In Timmins, the community’s temporary supervised consumption site was launched last summer with one-time funding and operational funding from the city, while the actual operation of the site is overseen by the Timmins and District Hospital.
In January, Timmins City Council approved operating funding of the site, at a cost of $85,833 per month, with hopes the province will reimburse that amount once permanent funding is secured.
An application for a more permanent Timmins site is in the works, with CMHA Cochrane-Timiskaming acting as lead agency for that application.
Safe Health Site Timmins looks like any other clinic offering health care, said Patrick Nowak, Addictions and Outpatient Mental Health Programs manager with Timmins and District Hospital.
“You walk in, there is a waiting area, there’s a treatment room off to the side,” Nowak told SooToday. “If people were to walk through I think they would be like: 'Oh, okay. It’s very clinical.’”
The intention is to offer a medical intervention to address a medical problem, said Nowak.
“It’s for people who are using their substances intravenously, orally or nasally and there is a little post-consumption space. It all takes place basically in one big room under the supervision of nurses and harm reduction workers,” said Nowak. “At the end of the day, it’s nurses administering oxygen and Naloxone if an overdose happens.”
Nowak said there has not been a single death at the site since it began operating in July.
When there is an overdose at the site, it is generally reversed by the on-site staff using Naloxone. Nowak said paramedics are rarely called to the site.
In March, a total of 2,559 visits were made to the site, with 25 overdoses recorded. None of those overdoses required a call to EMS.
“We are saving those resources, at least from a paramedicine perspective, so they can respond to other calls that aren’t overdoses, necessarily,” he said. “Our nurses are doing really well, keeping people safe at the site and saving resources in the community at the meantime.”
While attending the site, clients can be offered counselling and harm reduction education, as well as basic medical care.
Those additional services will be important for the eventual Sault Ste. Marie site, said White.
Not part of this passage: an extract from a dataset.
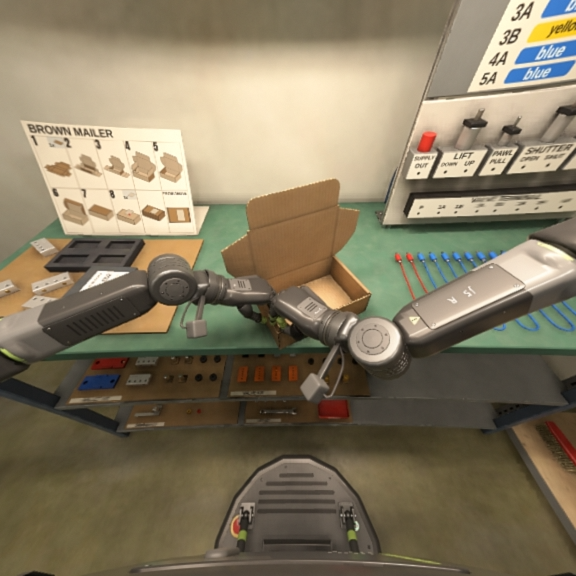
He sees there is an opportunity not only to keep people safe while they are using, but also offer clients services that can help them to enter treatment.
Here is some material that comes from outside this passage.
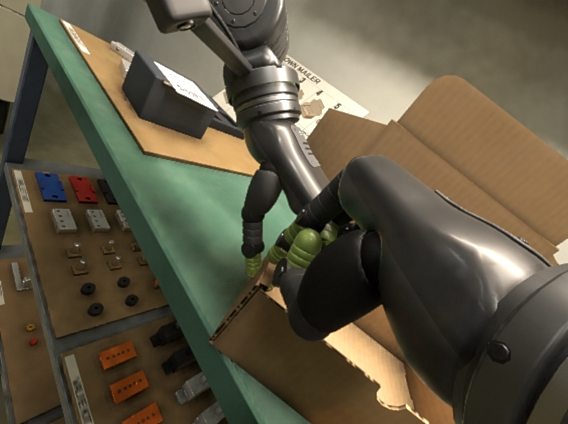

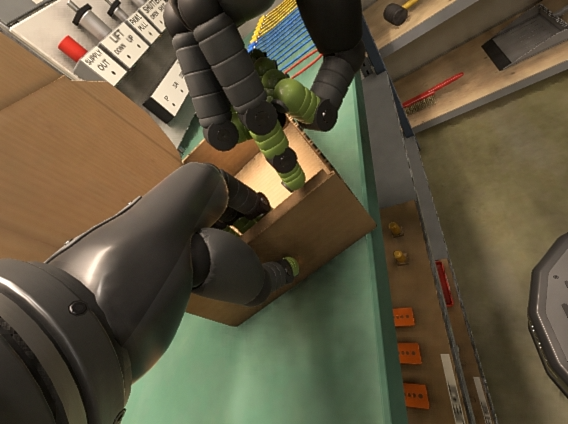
“I think one of the real benefits of it is having another touch point for people to enter treatment,” said White. “Right now that entry point is just showing up at emerg at Sault Area Hospital and [they] are obviously challenged in all facets of primary health care.”
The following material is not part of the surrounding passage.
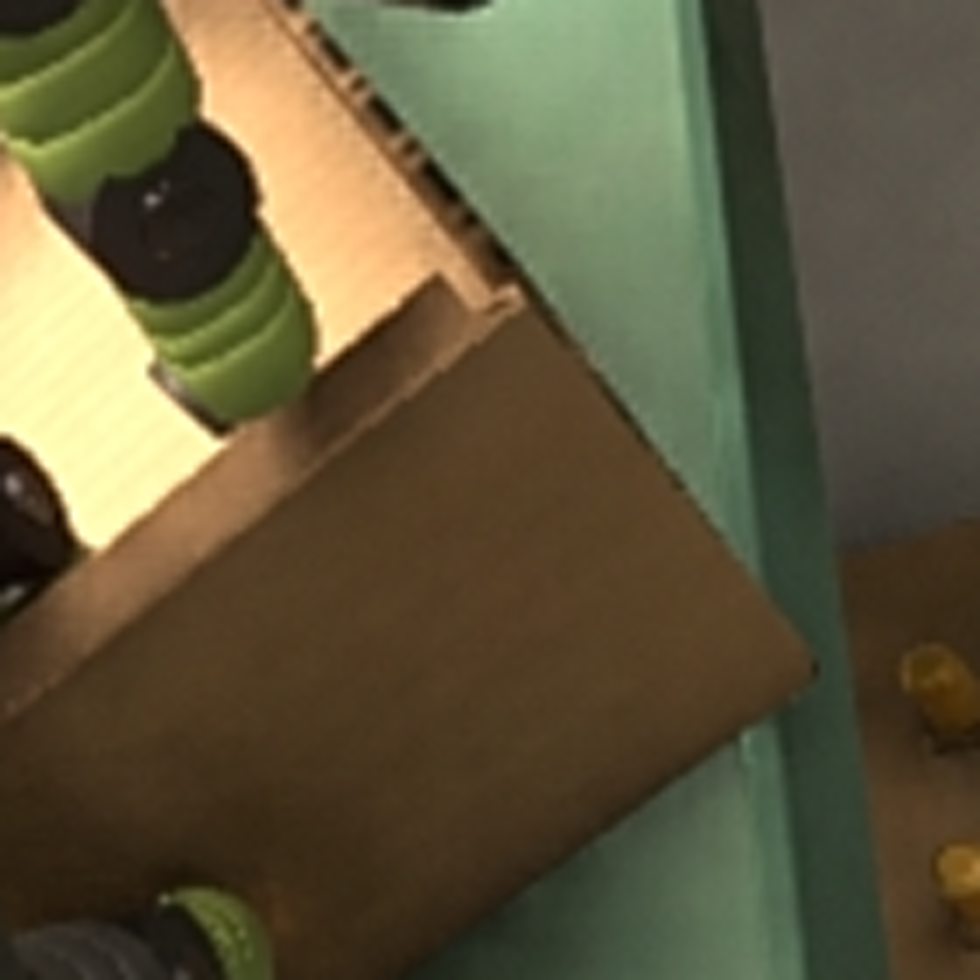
“It’s a point of initial contact for treatment to develop a relationship with the clientele and help them to access all of the other treatment programs they need to access,” he added.
City staff is currently in discussions with a number of local agencies that work with people affected by mental health and addictions challenges, including Algoma Public Health, Sault Area Hospital, CMHA Algoma, Willow Addiction Services and Social Services, among others.
White said at this point in the process, no location has been identified for the eventual safe consumption site and an operator agency for it has not yet been determined.
“I think there is certainly an understanding that we need the facility and we need it located where it can get its maximum benefit of use and, in my mind, the problems that would be perceived as being associated with the location of a safe consumption and treatment site are problems that we already experience, so I don’t think there are going to be any greater problems associated with it,” said White.
Once a proposed site is identified, White said a public consultation process will begin.
“All of the stakeholders I have talked to see the importance of it and the need for it," he added. "What we are all struggling with a bit is how we can resource it, financially and especially with human resources."